Mar. 31, 2023 By Ethan Marshall
After serving 53 years as a member of Community Board 11, 94-year-old Bernie Haber announced he’s retiring from the board at the end of March. A new member will be appointed in his place in April.
According to Haber, he had decided a few months ago to retire two years before his final term was set to conclude. While he will be stepping down from the community board, Haber still intends to take part in some Community Board 11 committees as a community member.
“I felt that at my age, at 94, even though I’m in pretty good health, it was time for me to hang up my coat and give my spot to a younger person,” Haber said. “I want to continue [to participate] on the Landmarks Committee. I won’t chair it, but I’ll just be a member of the committee.”
Haber was the first appointee to the Community Planning Board 11 by Queens Borough President Sidney Leviss in 1969. One of his first projects there was the widening of Northern Boulevard from Douglaston Parkway to the City Line. Using his background as a civil engineer, Haber proposed removing five feet from the sidewalks and developing a 10-foot center median and turning lane in order to reduce congestion. After the project was approved and built, it proved to be so successful that the New York City Department of Transportation ended up reconstructing the entirety of Northern Boulevard from the Douglaston Parkway 12 miles to Long Island City using this design.
From 1971-2002, Haber served as the chairman of Community Board 11. Under his tenure, many areas of northeast Queens were rezoned by the board to allow new development while maintaining the character of the community. One of the main efforts during his tenure was the acquisition of of properties for additions to Alley Park and Udall’s Cove.
During and after his tenure as chairman, Haber continued to work for the community board, serving as chairman on numerous committees. Among those he chaired or co-chaired were the Queens County Traffic Safety Board (25 years) and the Queens Zoning Task Force (10 years). He also spent 30 years serving as the Queens Board of Director’s member of the New York City Industrial Development Agency. Additionally, in 1984, he served on Mayor Koch’s Commission on the Year 2000, on which he and author Robert Wagner Jr. created the book “New York Ascendant: the Commission’s Plan for New York City in 21st Century.”
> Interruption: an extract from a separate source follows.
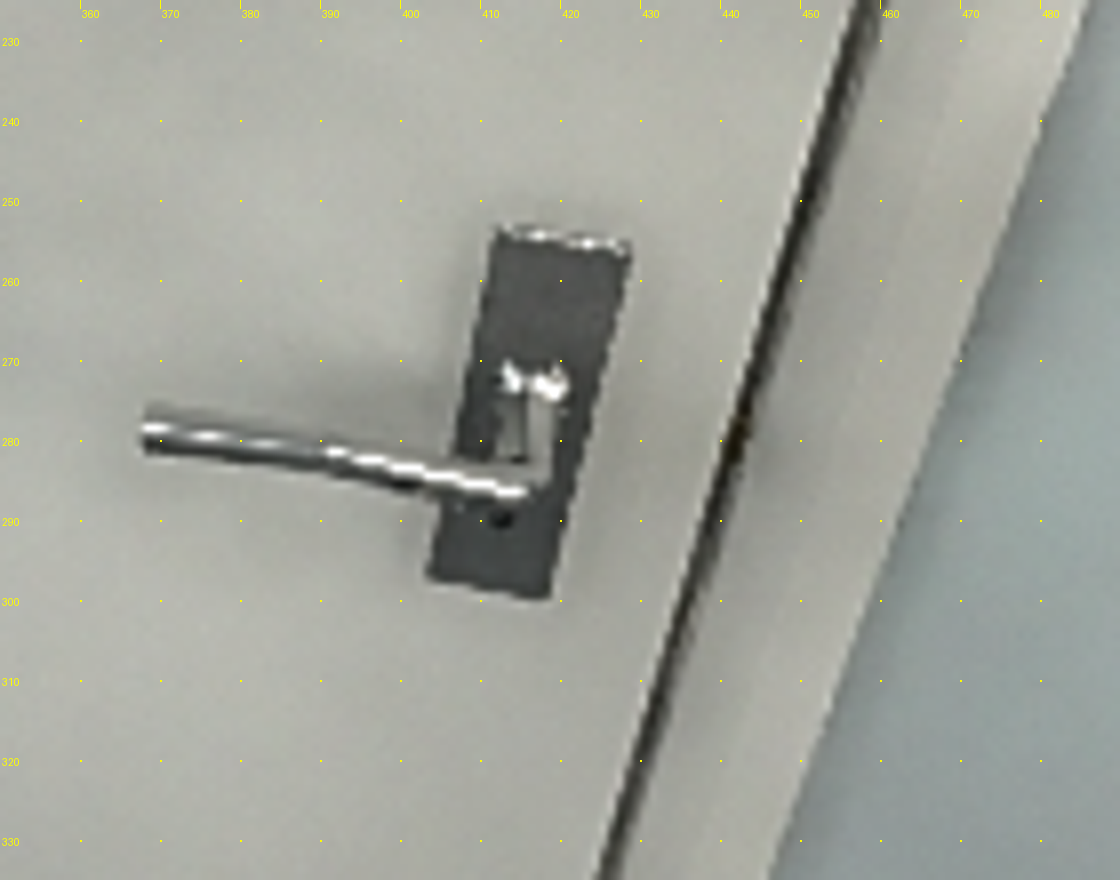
In addition to serving on many other governmental boards, Haber collected many accolades over his 53 years in public service. He was cited by the U.S. Congress, New York state and New York City for his community service and technical work.
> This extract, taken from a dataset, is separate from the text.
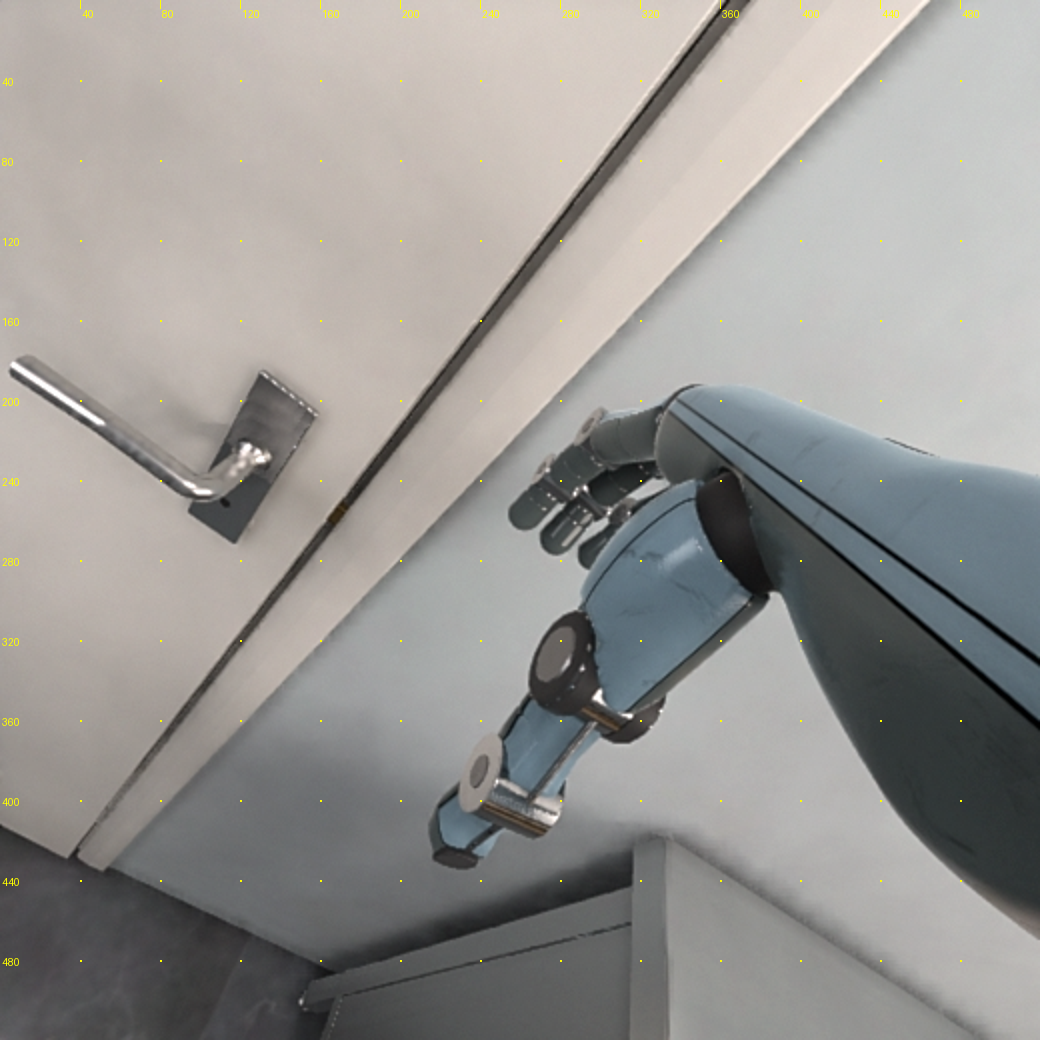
“It’s very unlikely that anybody else will ever serve as long as I did,” Haber said. “[I think people will remember me by] the length of time I put in and all the various things I was involved in.
One project Haber highlighted as being very proud of was expanding, altering and adding bus lines for students to better get to and from Queensborough Community College. This helped to decrease the amount of cars parked within the community by students, as they had more convenient public transportation routes. According to Haber, the Transportation Committee based these routes upon where many of the students lived.
“We got this information from the college and took the zip codes of where they lived,” Haber said. “Based on the ZIP codes, we figured out what routes they would take to come to school. You could tell pretty much what kind of public transportation they had available rather than use their cars.”
As this occurred before the age of computers, the data collection and drawn up routes were all done by hand. After putting together the proposal based off the data collected, the committee gave it to the Transit Authority, which was very receptive to it.
Another project that Haber discussed being involved in was adding five-foot cutouts to Bell Boulevard for buses. This allowed for buses along to pick up and drop off passengers without having to worry about backing up traffic, as the cutouts prevented them from blocking the roadway.
In addition to his work for Community Board 11, Haber has served as managing partner of the oldest and one of the largest transportation and bridge engineering firms in the United States. He also served 37 years in the United States Air Force on active and reserve duty, retiring with the rank of Lieutenant Colonel.
Liu and Braunstein paid a surprise visit to Haber’s home during CB 11’s virtual meeting. They then presented him with a proclamation honoring the exemplary service he has provided to his community and state.
“Bernie Haber is the epitome of community service,” Liu said. “For over 50 years, his insights and institutional knowledge have been instrumental in shaping communities in northeast Queens and beyond. Over the years, I have personally sought his guidance on many issues related to everything from land use, parks, transportation and more and time and again Bernie has shown to have his finger on the pulse of our community’s concerns. His absence on CB 11 will be greatly missed, but his presence will be felt for generations to come.”
Braunstein said part of what makes northeast Queens a special place to live is “due in part to civic-minded people like Bernie Haber.”
“As the longest-serving NYC community board member and a civil engineer by trade, Bernie brought a valued perspective and expertise to Board 11 that will be sorely missed,” Braunstein said. “The community is grateful for his hard work and I thank him for his 50+ years of dedicated service. It was a pleasure to visit Bernie with Senator Liu and I wish him well ahead of his retirement.”